Am vergangenen Wochenende gab es dann aber wieder einen Hoffnungsschimmer: Gegen den zuvor elf Mal in Folge siegreichen Spitzenreiter BV Gräfrath setzten sich die Richrather durch zwei Kluthe-Treffer mit 2:0 durch und blieben dabei erstmals in dieser Saison ohne Gegentor. Zwar ist der Rückstand auf den neuen Tabellenführer Solingen-Wald (37 Punkte) mit acht Zählern immer noch beträchtlich – und selbst wenn die Solinger patzen sollten, wären eher der Tabellenzweite Monheim II und der Dritte Gräfrath (34) aktuell die heißeren Anwärter auf den Aufstieg. Doch könnte der Sieg im Spitzenspiel den Richrathern noch einmal den dringend benötigten Schwung geben. „Auch wenn wir zur Zeit nicht vom Aufstieg reden müssen, glaube ich persönlich immer noch daran, dass es noch eine Chance gibt. Sonst wäre ich auch falsch hier“, sagt Mirtic, der bis zum Winter wieder richtig Fahrt aufnehmen will.

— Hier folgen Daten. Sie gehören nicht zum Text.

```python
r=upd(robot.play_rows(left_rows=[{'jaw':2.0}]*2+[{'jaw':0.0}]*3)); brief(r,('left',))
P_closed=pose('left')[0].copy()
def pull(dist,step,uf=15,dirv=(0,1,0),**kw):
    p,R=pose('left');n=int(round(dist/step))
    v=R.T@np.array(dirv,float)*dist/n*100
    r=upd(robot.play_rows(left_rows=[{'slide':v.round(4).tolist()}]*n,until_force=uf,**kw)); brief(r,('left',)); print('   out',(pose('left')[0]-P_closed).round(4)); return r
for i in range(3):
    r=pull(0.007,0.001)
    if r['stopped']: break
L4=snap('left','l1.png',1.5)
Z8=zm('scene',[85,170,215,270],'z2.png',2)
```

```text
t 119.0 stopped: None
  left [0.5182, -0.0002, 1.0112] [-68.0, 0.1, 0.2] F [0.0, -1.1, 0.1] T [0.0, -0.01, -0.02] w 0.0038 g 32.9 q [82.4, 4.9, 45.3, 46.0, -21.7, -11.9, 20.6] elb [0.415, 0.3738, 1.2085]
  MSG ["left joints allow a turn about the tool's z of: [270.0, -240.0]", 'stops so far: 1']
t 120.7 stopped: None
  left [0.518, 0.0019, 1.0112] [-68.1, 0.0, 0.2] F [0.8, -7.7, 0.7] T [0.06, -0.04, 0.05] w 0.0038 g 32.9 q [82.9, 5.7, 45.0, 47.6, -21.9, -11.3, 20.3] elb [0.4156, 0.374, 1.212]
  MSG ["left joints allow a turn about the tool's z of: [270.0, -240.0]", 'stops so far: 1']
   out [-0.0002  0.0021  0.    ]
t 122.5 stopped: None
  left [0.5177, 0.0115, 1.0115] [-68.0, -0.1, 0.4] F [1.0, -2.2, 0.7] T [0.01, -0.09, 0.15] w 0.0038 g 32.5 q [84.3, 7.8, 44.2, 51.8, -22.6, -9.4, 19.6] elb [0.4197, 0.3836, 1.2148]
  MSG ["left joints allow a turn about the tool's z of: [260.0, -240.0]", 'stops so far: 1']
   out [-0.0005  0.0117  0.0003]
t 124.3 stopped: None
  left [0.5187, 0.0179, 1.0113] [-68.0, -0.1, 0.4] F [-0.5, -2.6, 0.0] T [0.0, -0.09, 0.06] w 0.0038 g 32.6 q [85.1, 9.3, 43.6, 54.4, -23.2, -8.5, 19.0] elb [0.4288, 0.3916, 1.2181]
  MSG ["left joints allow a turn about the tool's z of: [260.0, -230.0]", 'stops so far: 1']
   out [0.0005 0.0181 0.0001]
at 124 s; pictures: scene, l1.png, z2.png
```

Die kommenden Aufgaben beim Aufsteiger HSV Langenfeld II und gegen den Tabellenvorletzten TSV Solingen III scheinen dafür wie gemacht zu sein. „Die Saison ist noch lang, und wir werden weiterhin versuchen, unsere Spiele so erfolgreich wie möglich zu gestalten. Mal abwarten, wie es dann aussieht, wenn wir in die Winterpause gehen“, erklärt Mirtic. Bevor die Weihnachtsferien beginnen könnte es für die Richrather dann schon zum endgültigen Endspiel kommen, denn am 16. Dezember steht auf dem heimischen Platz am Schlagenberg das Rückspiel gegen Spitzenreiter Solingen-Wald auf dem Programm. Sollte sich der Tuspo bis dahin schadlos halten und dann womöglich im direkten Duell weitere Punkte gutmachen, es dürfte zum Jahreswechsel womöglich wieder geträumt werden in Richrath.